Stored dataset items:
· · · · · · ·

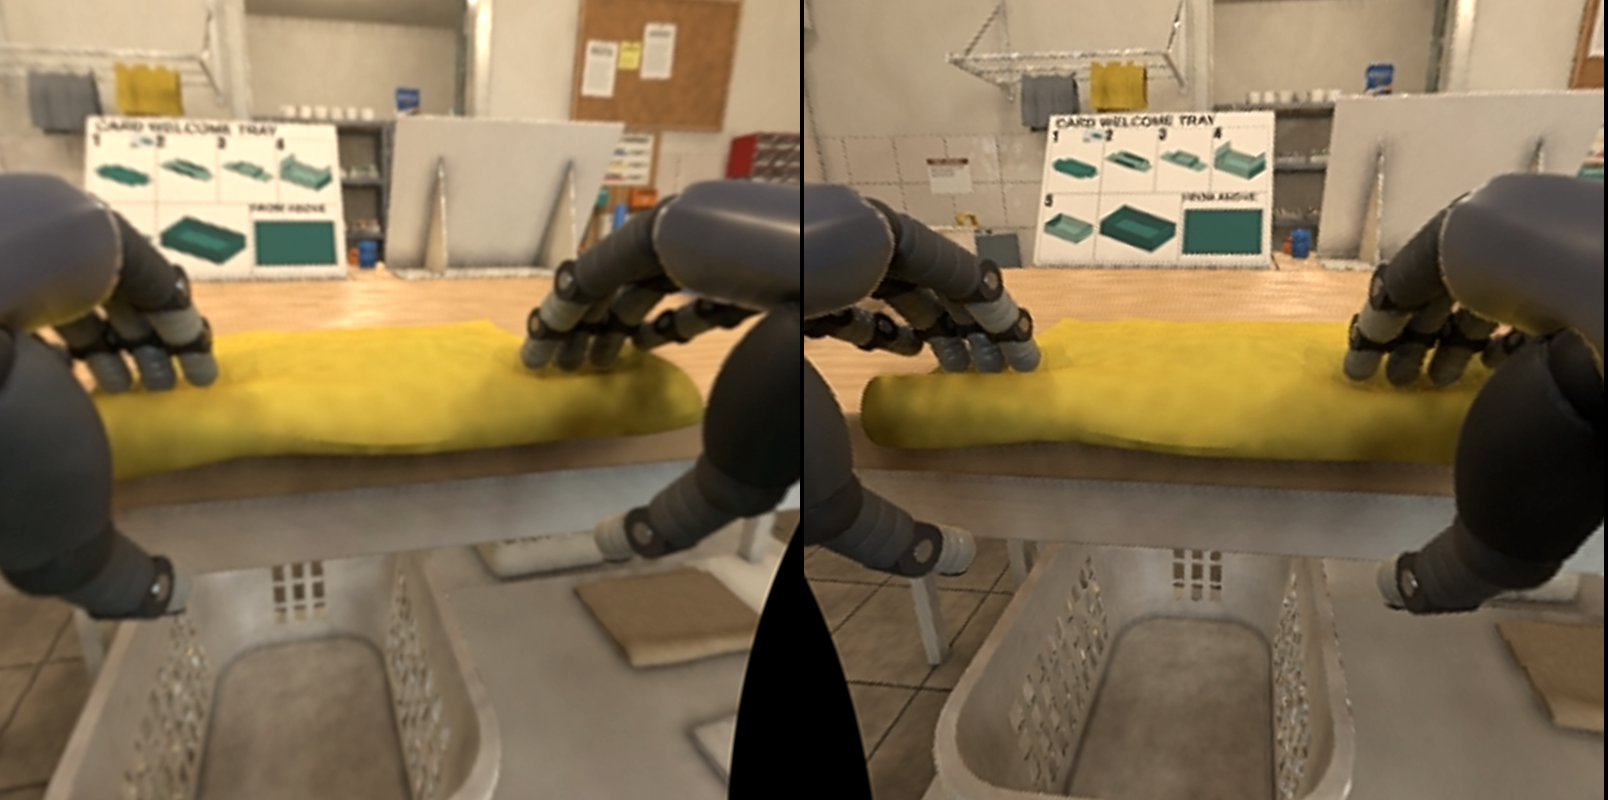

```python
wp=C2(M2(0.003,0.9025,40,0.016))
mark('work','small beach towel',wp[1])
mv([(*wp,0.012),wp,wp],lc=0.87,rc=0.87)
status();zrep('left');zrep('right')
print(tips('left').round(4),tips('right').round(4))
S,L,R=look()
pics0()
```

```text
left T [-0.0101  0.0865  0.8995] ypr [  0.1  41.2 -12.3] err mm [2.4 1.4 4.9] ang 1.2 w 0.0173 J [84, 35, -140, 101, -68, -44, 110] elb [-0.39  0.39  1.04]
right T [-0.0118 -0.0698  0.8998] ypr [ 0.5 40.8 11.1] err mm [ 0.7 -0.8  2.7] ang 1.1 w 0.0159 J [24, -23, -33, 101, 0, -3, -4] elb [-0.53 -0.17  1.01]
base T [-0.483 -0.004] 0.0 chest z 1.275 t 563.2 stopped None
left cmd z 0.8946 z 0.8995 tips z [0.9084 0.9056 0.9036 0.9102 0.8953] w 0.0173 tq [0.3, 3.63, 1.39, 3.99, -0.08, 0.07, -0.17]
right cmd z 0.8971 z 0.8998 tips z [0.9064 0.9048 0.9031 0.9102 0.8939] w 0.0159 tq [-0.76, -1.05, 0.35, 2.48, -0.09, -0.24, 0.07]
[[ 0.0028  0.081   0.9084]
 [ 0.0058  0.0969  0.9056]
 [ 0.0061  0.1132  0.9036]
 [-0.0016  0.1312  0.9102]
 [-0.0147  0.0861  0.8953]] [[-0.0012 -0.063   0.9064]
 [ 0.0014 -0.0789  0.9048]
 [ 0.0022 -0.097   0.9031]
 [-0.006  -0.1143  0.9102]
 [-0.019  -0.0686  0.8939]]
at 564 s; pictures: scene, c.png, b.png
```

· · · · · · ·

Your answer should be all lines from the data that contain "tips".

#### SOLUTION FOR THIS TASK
print(tips('left').round(4),tips('right').round(4))
left cmd z 0.8946 z 0.8995 tips z [0.9084 0.9056 0.9036 0.9102 0.8953] w 0.0173 tq [0.3, 3.63, 1.39, 3.99, -0.08, 0.07, -0.17]
right cmd z 0.8971 z 0.8998 tips z [0.9064 0.9048 0.9031 0.9102 0.8939] w 0.0159 tq [-0.76, -1.05, 0.35, 2.48, -0.09, -0.24, 0.07]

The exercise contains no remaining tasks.